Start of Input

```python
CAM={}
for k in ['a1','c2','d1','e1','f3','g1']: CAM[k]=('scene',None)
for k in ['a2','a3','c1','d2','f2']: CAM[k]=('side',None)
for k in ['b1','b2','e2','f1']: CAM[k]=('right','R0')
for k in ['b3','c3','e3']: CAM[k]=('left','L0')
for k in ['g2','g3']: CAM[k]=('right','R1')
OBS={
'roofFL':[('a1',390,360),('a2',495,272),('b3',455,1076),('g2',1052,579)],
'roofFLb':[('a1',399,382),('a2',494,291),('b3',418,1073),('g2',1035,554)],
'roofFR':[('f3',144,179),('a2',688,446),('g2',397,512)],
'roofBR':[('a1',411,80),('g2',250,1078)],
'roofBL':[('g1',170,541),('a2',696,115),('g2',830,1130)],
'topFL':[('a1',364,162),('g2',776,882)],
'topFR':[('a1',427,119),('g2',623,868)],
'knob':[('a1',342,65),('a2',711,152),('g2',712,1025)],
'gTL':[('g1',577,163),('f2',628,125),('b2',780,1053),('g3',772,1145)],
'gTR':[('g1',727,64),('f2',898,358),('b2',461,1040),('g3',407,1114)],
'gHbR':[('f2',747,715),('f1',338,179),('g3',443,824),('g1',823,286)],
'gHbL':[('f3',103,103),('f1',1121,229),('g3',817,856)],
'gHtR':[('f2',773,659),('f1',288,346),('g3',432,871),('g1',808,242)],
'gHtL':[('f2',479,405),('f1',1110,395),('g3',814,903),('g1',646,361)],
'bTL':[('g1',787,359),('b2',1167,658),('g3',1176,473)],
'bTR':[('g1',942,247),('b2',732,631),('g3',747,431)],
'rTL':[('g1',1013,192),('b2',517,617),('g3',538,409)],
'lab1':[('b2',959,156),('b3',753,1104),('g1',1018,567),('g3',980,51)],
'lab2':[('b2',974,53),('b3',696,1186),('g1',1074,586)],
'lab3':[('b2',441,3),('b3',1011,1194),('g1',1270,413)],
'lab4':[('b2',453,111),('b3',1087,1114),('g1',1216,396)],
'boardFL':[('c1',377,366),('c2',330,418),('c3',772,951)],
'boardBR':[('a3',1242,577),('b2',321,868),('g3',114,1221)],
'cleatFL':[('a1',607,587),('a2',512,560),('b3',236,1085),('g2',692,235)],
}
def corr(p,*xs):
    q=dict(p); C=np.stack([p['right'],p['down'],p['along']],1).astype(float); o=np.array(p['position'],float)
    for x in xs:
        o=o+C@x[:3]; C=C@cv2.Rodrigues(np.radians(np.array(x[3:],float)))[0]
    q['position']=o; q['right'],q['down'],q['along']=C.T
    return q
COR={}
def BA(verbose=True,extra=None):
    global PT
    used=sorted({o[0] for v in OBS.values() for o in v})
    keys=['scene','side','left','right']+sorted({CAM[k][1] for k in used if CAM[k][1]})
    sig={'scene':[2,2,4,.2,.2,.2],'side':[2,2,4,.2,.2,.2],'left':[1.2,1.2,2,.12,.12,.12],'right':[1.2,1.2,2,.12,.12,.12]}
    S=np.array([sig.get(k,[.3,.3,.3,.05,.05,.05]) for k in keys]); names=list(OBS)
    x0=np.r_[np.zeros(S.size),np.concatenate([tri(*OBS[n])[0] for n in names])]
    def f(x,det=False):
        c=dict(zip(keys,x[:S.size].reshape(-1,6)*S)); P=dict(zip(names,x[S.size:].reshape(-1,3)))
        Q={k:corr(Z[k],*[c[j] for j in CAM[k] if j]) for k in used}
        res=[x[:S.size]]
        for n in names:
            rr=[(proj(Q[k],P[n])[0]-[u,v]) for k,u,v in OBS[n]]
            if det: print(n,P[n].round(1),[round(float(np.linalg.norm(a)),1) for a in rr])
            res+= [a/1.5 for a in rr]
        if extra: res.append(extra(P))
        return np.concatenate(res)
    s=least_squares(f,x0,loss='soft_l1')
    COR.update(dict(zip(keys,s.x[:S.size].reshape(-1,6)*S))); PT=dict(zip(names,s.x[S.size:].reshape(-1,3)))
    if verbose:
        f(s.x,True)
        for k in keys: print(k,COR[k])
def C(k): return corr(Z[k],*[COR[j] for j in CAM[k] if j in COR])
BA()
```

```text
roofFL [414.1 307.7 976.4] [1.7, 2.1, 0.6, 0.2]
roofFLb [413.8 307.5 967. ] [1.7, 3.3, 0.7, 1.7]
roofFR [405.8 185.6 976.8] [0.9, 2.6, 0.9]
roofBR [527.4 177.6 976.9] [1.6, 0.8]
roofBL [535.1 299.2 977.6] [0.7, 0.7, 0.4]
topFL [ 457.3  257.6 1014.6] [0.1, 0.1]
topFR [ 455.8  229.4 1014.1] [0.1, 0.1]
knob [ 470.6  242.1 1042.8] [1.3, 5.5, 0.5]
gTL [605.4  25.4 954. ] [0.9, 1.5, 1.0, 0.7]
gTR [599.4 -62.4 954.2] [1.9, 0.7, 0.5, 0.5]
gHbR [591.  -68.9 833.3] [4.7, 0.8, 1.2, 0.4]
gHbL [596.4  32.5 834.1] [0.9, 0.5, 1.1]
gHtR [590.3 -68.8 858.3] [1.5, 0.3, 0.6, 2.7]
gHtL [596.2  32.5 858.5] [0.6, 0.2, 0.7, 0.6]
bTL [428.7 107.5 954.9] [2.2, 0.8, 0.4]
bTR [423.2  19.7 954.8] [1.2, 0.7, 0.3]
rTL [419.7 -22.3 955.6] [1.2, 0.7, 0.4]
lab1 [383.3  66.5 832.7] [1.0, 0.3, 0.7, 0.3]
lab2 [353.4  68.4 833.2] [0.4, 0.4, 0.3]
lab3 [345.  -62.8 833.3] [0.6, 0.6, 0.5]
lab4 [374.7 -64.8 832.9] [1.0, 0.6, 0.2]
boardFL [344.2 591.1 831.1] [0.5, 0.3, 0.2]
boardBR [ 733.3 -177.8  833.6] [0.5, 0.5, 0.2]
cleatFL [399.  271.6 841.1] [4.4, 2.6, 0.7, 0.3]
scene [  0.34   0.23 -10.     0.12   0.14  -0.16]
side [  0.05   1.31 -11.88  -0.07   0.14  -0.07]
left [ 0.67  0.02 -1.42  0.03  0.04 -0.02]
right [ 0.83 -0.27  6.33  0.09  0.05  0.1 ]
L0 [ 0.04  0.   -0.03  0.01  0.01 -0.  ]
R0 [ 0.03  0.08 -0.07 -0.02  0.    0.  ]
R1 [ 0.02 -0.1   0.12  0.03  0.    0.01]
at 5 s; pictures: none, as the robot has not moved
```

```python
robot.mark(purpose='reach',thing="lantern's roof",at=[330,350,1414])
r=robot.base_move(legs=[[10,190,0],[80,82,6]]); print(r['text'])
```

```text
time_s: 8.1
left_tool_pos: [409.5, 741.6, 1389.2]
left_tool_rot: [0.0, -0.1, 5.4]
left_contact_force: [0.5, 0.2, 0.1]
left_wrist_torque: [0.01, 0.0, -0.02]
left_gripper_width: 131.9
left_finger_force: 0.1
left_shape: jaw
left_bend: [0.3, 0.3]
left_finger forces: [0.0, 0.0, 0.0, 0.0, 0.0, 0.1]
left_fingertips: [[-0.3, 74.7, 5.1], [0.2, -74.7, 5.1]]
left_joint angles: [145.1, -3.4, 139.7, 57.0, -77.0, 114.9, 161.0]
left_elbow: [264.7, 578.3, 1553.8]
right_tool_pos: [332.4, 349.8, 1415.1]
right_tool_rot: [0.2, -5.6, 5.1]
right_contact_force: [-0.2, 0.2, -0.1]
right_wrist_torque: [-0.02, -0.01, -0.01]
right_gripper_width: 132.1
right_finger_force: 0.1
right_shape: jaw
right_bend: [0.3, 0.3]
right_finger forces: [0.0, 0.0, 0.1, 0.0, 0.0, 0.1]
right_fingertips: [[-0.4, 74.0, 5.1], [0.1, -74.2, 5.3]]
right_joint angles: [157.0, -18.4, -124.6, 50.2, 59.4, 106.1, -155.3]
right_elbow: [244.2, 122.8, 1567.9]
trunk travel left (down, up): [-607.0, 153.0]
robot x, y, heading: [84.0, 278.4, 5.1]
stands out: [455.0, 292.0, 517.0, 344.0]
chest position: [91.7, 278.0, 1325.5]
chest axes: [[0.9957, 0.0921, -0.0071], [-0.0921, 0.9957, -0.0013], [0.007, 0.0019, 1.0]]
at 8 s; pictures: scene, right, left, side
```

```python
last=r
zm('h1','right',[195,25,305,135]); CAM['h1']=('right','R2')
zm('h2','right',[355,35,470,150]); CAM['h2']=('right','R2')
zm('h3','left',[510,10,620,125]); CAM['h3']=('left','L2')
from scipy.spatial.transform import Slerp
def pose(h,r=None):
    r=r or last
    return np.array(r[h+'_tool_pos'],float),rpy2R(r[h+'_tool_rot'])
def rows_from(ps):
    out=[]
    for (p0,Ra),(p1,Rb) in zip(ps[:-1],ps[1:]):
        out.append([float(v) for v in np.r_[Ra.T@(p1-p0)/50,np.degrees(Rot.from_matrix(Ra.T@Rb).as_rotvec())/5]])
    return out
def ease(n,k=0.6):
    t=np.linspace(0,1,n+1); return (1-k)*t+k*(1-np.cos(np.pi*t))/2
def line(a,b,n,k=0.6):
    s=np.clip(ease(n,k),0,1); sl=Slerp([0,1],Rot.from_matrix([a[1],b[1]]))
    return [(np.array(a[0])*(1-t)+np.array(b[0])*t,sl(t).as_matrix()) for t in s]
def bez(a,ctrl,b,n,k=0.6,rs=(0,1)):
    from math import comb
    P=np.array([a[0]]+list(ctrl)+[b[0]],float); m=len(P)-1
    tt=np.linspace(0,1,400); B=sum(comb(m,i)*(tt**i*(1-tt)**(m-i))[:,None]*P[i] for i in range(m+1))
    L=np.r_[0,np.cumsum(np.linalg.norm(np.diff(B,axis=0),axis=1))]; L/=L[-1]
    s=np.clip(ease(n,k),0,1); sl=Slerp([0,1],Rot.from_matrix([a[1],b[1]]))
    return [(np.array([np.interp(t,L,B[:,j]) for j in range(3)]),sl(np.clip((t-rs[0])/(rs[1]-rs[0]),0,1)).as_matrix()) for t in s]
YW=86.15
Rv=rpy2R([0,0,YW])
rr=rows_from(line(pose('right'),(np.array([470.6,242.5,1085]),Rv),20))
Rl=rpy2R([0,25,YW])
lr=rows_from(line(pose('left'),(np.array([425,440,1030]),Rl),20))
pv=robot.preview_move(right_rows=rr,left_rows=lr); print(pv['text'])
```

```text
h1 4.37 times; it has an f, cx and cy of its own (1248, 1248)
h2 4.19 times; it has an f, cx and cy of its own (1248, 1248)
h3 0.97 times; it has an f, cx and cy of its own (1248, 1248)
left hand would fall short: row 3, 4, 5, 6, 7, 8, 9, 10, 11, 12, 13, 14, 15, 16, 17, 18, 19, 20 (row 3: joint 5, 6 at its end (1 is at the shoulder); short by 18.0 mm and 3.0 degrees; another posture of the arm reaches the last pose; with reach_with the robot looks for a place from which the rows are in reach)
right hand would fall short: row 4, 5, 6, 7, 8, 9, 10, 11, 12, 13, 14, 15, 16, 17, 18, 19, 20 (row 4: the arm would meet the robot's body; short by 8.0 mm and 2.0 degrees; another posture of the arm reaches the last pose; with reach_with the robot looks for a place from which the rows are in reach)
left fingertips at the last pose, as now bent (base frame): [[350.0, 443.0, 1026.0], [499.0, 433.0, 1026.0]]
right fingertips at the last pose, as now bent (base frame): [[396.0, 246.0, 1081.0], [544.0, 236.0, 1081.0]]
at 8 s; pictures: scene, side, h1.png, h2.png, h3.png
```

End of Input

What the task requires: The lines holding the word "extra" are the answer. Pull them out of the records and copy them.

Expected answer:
def BA(verbose=True,extra=None):
        if extra: res.append(extra(P))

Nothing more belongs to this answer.